La gravité et la proximité temporelle des faits pour lesquels le retenu a été condamné témoignent en effet de la menace certaine et actuelle à l’ordre public que sa présence constitue sur le territoire national.
Dès lors les conditions d’une quatrième prolongation sont réunies et le moyen soulevé par l’appelant sera rejeté.

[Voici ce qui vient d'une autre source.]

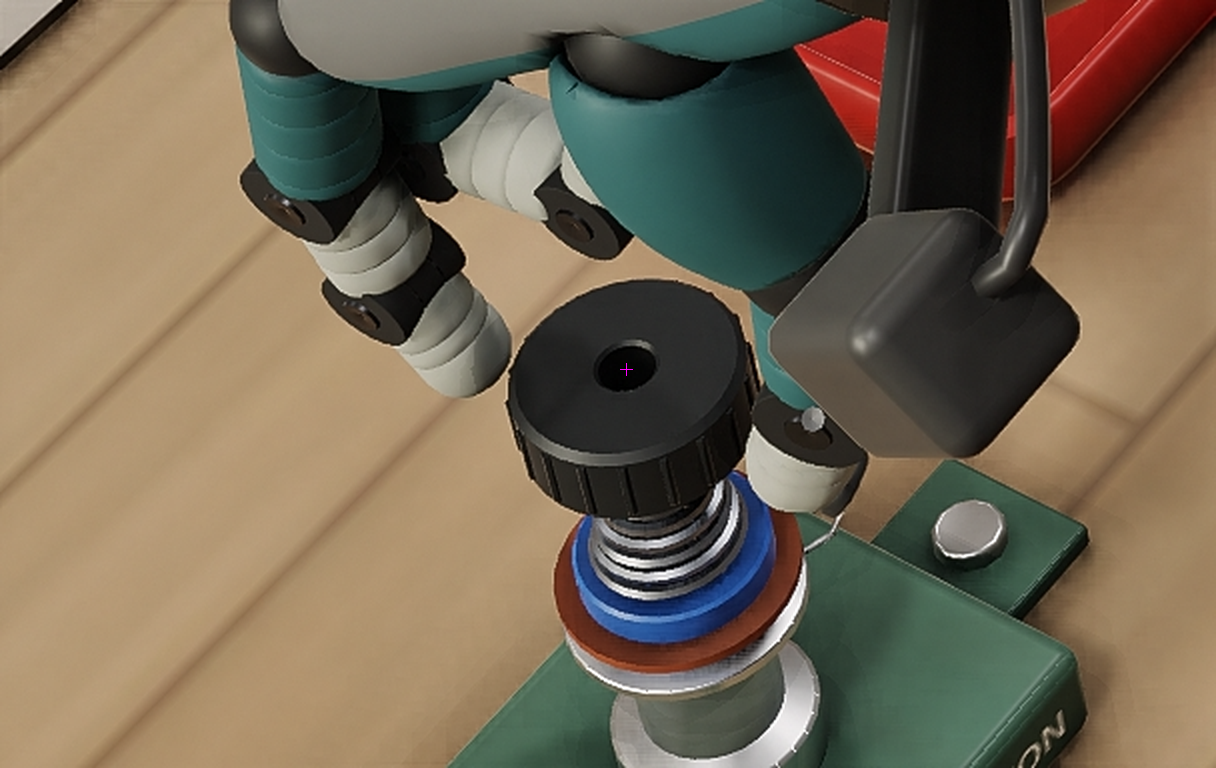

Pour l’ensemble des motifs précédemment exposés il conviendra de confirmer l’ordonnance du magistrat du siège du tribunal judiciaire.
PAR CES MOTIFS
Statuant publiquement par décision contradictoire en dernier ressort, après débats en audience publique,
Déclarons recevable l’appel interjeté à l’encontre de l’ordonnance du 17 septembre 2025 du magistrat du siège du tribunal judiciaire de Marseille,
Confirmons l’ordonnance du magistrat désigné pour le contrôle des mesures d’éloignement et de rétention du tribunal judiciaire de Marseille en date du 17 septembre 2025.

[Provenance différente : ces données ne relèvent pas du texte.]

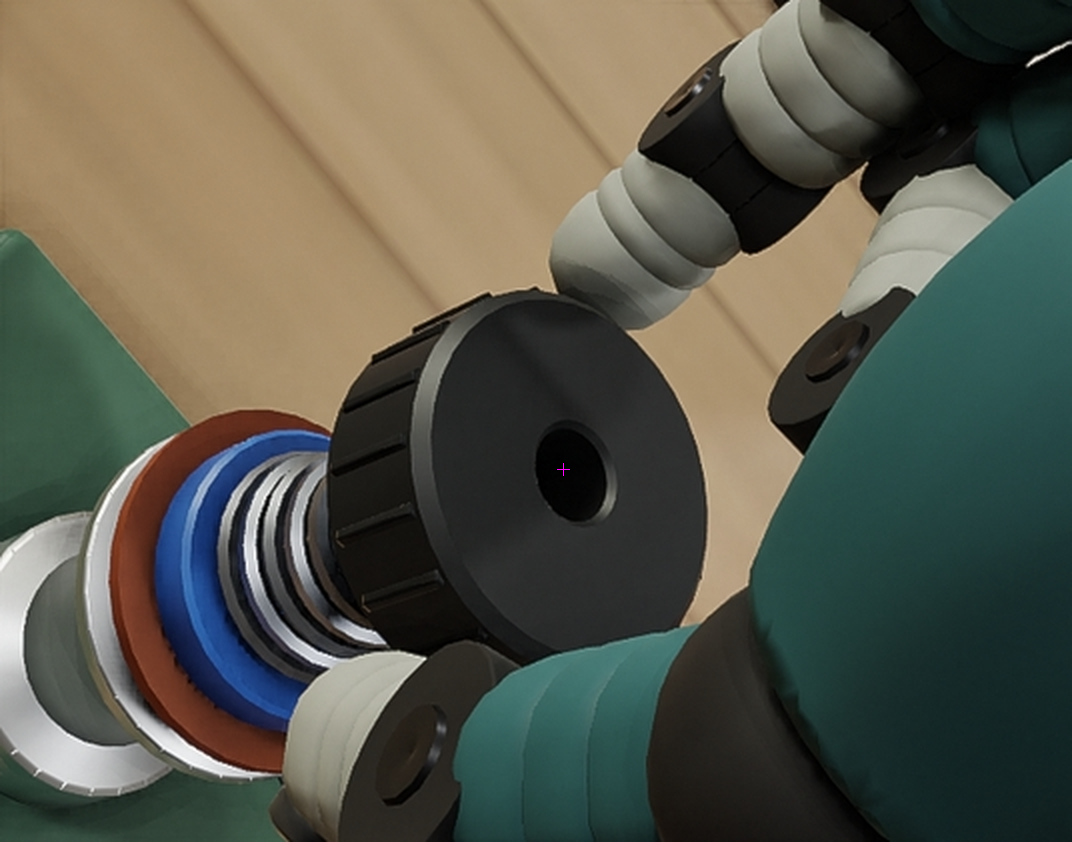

Les parties sont avisées qu’elles peuvent se pourvoir en cassation contre cette ordonnance dans un délai de 2 mois à compter de cette notification, le pourvoi devant être formé par déclaration au greffe de la Cour de cassation, signé par un avocat au conseil d’Etat ou de la Cour de cassation.
Le greffier Le président
Reçu et pris connaissance le :
Monsieur [Y] [I]
Assisté d’un interprète
COUR D’APPEL D’AIX-EN-PROVENCE
Chambre 1-11, Rétentions Administratives
Palais Verdun , bureau 443
Téléphone : [XXXXXXXX01] – [XXXXXXXX02] – [XXXXXXXX03]
Courriel : [Courriel 1]
Aix-en-Provence, le 18 Septembre 2025
À
— PREFECTURE DES BOUCHES DU RHONE
— Monsieur le directeur du centre de rétention administrative de [Localité 2]
— Monsieur le procureur général
— Monsieur le greffier du Magistrat du siège du tribunal judiciaire chargé du contrôle des mesures privatives et restrictives de libertés de MARSEILLE
— Maître [J] [L]
NOTIFICATION D’UNE ORDONNANCE
J’ai l’honneur de vous notifier l’ordonnance ci-jointe rendue le 18 Septembre 2025, suite à l’appel interjeté par :
Monsieur [Y] [I]
né le 29 Avril 1987 à [Localité 1] (ALGERIE) (99)
de nationalité Algérienne
Je vous remercie de m’accuser réception du présent envoi.
Le greffier,
VOIE DE RECOURS
Nous prions Monsieur le directeur du centre de rétention administrative de bien vouloir indiquer au retenu qu’il peut se pourvoir en cassation contre cette ordonnance dans un délai de 2 mois à compter de cette notification, le pourvoi devant être formé par déclaration au greffe de la Cour de cassation.